Russia said yesterday that 265 Ukrainian soldiers had surrendered after staging a last stand at the besieged Azovstal steelworks in Mariupol, prompting Kyiv to call for a prisoner exchange.
Moscow claimed control of the strategic port city last month after a weeks-long siege, but hundreds of Ukrainian soldiers remained holed up in tunnels beneath the huge Azovstal industrial zone.
“Over the past 24 hours, 265 militants laid down their arms and surrendered, including 51 heavily wounded,” the Russian defence ministry said.
Publishing images showing wounded soldiers being carried on stretchers, it said the injured were taken to a hospital in the eastern Donetsk region controlled by pro-Kremlin rebels.
Ukraine’s defence ministry confirmed the soldiers had left Azovstal, expressing hope for an “exchange procedure... to repatriate these Ukrainian heroes as quickly as possible”.
For those remaining in the warren of tunnels underneath the steelworks, it said it was doing “everything necessary for their rescue” — although a military intervention was not possible. In Moscow, Kremlin spokesman Dmitry Peskov did not answer questions about whether the Azovstal soldiers would be treated as war criminals or prisoners of war.
President Vladimir Putin “guaranteed that they would be treated according to the relevant international laws,” he said. The International Criminal Court said yesterday it was deploying its largest-ever field team to Ukraine, comprising 42 investigators, forensic experts and support staff.
Ukraine’s army said holding the steelworks had delayed the transfer of 20,000 Russian troops to other parts of the country and stopped Moscow from quickly capturing the southern city of Zaporizhzhia.
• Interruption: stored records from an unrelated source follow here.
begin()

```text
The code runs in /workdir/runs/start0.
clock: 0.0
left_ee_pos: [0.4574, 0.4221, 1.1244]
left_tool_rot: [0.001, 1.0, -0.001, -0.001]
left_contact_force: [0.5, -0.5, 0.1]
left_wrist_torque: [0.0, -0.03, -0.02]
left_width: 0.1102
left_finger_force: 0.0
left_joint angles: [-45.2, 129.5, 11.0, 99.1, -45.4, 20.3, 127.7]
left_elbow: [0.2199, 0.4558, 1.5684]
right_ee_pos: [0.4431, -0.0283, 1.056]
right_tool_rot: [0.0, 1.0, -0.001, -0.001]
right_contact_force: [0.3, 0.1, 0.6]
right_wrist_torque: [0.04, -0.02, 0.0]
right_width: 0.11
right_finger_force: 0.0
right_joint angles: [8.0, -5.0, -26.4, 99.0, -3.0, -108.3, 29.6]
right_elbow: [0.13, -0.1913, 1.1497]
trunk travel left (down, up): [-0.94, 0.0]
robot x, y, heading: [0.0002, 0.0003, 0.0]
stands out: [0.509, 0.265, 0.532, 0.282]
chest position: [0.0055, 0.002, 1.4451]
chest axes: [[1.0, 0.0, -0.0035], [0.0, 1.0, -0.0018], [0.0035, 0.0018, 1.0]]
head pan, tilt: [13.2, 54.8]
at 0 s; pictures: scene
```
“Eighty-three days of Mariupol defence will go down in history as the Thermopylae of the 21st century,” presidential aide Mykhaylo Podolyak said, referring to the last stand by the Spartans against the Persians in 480 BC. Ukrainian forces have managed to fight the huge Russian army for longer than many expected, fortified by weapons and cash from Western allies.
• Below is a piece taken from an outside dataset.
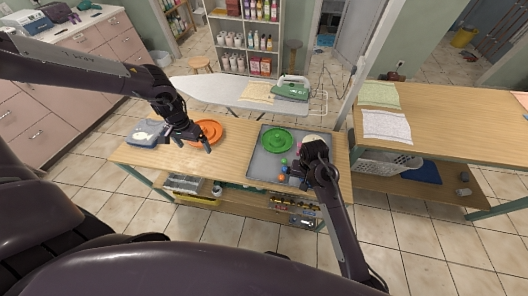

French President Emmanuel Macron told Ukrainian counterpart Volodymyr Zelensky yesterday during a telephone call that arms deliveries from Paris would “increase in intensity” in the coming weeks.
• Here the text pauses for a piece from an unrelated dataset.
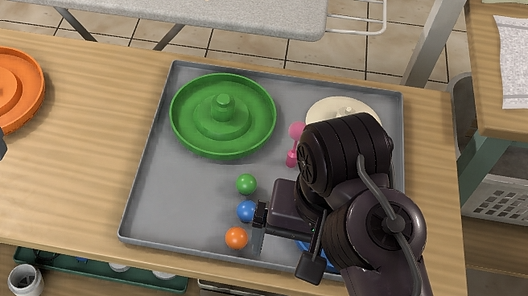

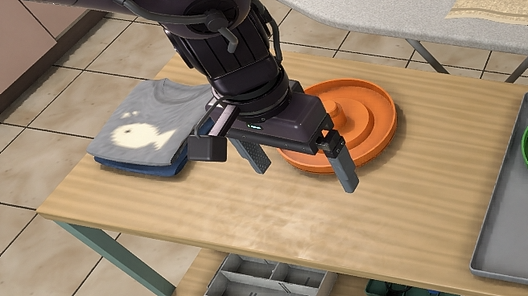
Zelensky said the two leaders also discussed fuel supplies to Ukraine, ways to export Ukrainian agricultural products and Kyiv’s application to join the European Union, which Macron has said could take decades.
After circling the capital Kyiv in the early weeks of the war, Moscow has focused increasingly on the eastern region of Donbas.
Ukrainian officials say Russian troops are withdrawing from around Kharkiv, the country’s second-largest city, to be redeployed there. But Kyiv’s gains have come at a high cost, with villages gutted and destroyed by bombs.
Russia’s attempt to completely encircle Severodonetsk has been repelled, with Ukrainian forces blowing up railway bridges to slow their advance.
But Lugansk regional governor Sergiy Gaiday has said it was being shelled “without stopping” and two buildings at the city’s general hospital had been hit overnight. “We have 10 dead and three wounded in the region,” he wrote on Telegram.
Elsewhere, eight people were killed and 12 injured in Russian strikes on the village of Desna, in northeastern Chernigiv region, where a Ukrainian military base is located, emergency services said.